Le 14 avril, un jour après les frappes iraniennes contre Israël, le ministère pakistanais des Affaires étrangères a publié une déclaration appelant à la désescalade. Le communiqué considère les événements comme « les conséquences de l’échec de la diplomatie ».
“Ces éléments soulignent également les implications ‘graves’ dans les cas où le Conseil de sécurité de l’ONU serait incapable de remplir ses responsabilités de maintien de la paix et de la sécurité internationales”, indique le communiqué du ministère.
Il a ajouté que le Pakistan soulignait la nécessité d’efforts internationaux pour empêcher de nouvelles hostilités dans la région et pour un cessez-le-feu à Gaza.

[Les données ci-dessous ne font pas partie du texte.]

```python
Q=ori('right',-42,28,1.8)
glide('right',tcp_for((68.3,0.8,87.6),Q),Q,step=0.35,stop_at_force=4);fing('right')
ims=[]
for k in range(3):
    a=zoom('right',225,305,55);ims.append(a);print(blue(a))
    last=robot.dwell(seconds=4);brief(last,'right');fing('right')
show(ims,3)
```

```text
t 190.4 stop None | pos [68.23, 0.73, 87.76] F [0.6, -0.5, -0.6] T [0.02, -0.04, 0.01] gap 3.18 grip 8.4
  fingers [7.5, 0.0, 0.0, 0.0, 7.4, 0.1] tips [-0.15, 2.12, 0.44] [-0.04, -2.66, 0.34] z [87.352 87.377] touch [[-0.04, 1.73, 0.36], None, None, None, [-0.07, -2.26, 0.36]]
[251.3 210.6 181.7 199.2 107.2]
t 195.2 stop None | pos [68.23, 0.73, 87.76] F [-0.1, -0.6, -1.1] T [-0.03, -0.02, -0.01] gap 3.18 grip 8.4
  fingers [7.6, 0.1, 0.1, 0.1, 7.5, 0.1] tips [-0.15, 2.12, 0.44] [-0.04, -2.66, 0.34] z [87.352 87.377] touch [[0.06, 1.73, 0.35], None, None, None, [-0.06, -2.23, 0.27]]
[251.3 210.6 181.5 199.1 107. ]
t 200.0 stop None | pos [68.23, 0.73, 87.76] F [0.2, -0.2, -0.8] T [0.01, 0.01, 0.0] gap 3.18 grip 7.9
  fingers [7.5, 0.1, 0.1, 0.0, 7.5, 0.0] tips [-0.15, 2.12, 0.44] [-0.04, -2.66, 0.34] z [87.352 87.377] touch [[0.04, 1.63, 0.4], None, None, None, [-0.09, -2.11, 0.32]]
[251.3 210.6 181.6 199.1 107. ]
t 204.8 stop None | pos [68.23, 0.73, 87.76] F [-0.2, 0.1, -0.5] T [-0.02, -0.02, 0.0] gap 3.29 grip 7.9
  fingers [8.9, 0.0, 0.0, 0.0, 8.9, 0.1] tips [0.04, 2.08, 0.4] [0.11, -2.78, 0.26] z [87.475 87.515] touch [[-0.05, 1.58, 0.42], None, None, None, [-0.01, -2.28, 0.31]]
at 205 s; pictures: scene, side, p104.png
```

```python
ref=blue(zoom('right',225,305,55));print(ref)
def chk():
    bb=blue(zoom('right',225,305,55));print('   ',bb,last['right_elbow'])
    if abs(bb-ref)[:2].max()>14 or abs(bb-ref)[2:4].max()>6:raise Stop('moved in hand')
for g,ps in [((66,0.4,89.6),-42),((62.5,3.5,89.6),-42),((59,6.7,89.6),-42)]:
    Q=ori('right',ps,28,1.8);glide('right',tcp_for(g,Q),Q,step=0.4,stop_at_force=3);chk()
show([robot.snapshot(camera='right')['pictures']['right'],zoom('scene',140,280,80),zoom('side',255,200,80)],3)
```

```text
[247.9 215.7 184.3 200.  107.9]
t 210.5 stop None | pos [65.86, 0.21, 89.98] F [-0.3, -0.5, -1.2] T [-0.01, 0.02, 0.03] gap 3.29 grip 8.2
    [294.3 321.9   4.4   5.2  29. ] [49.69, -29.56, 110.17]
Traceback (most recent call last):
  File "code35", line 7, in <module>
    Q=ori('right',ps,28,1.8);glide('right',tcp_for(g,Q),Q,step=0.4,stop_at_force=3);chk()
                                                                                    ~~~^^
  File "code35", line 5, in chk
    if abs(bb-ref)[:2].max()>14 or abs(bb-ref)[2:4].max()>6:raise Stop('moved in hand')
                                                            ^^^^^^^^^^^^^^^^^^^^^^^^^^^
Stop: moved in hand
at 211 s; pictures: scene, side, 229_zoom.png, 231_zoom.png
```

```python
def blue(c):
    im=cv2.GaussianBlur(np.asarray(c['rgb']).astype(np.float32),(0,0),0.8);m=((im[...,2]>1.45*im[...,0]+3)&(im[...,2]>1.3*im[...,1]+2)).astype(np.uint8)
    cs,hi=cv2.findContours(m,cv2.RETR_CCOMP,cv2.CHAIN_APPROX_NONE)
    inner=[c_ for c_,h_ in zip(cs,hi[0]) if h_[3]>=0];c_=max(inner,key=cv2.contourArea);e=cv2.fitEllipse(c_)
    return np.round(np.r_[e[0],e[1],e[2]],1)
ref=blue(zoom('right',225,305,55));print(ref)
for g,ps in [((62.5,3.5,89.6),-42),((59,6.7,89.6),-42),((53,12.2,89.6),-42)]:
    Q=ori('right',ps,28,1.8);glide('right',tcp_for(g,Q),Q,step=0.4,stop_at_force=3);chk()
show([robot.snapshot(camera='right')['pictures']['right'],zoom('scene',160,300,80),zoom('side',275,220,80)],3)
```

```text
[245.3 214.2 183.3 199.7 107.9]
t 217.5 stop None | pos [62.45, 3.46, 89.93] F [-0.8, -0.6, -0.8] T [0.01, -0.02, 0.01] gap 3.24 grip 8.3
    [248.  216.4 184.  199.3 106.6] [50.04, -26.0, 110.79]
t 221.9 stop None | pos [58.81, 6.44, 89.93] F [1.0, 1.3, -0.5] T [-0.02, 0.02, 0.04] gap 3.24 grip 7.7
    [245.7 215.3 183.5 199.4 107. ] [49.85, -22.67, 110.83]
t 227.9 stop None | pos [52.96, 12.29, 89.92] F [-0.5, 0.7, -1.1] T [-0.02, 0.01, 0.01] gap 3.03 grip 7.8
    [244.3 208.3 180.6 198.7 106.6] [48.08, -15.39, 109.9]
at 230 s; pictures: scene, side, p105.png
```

« Il est désormais extrêmement urgent de stabiliser la situation et de rétablir la paix. Nous appelons toutes les parties à faire preuve de la plus grande retenue », conclut le communiqué.
Le Pakistan ne reconnaît pas Israël et n’a pas de canaux de communication directs avec lui.
« Ces dernières années, les conjectures se sont multipliées sur les pressions exercées par le CCG. [Gulf Cooperation Council] pays invitant le Pakistan à apporter des changements à sa politique palestinienne. Rien n’indique qu’un tel changement soit envisagé », a déclaré Zaidi.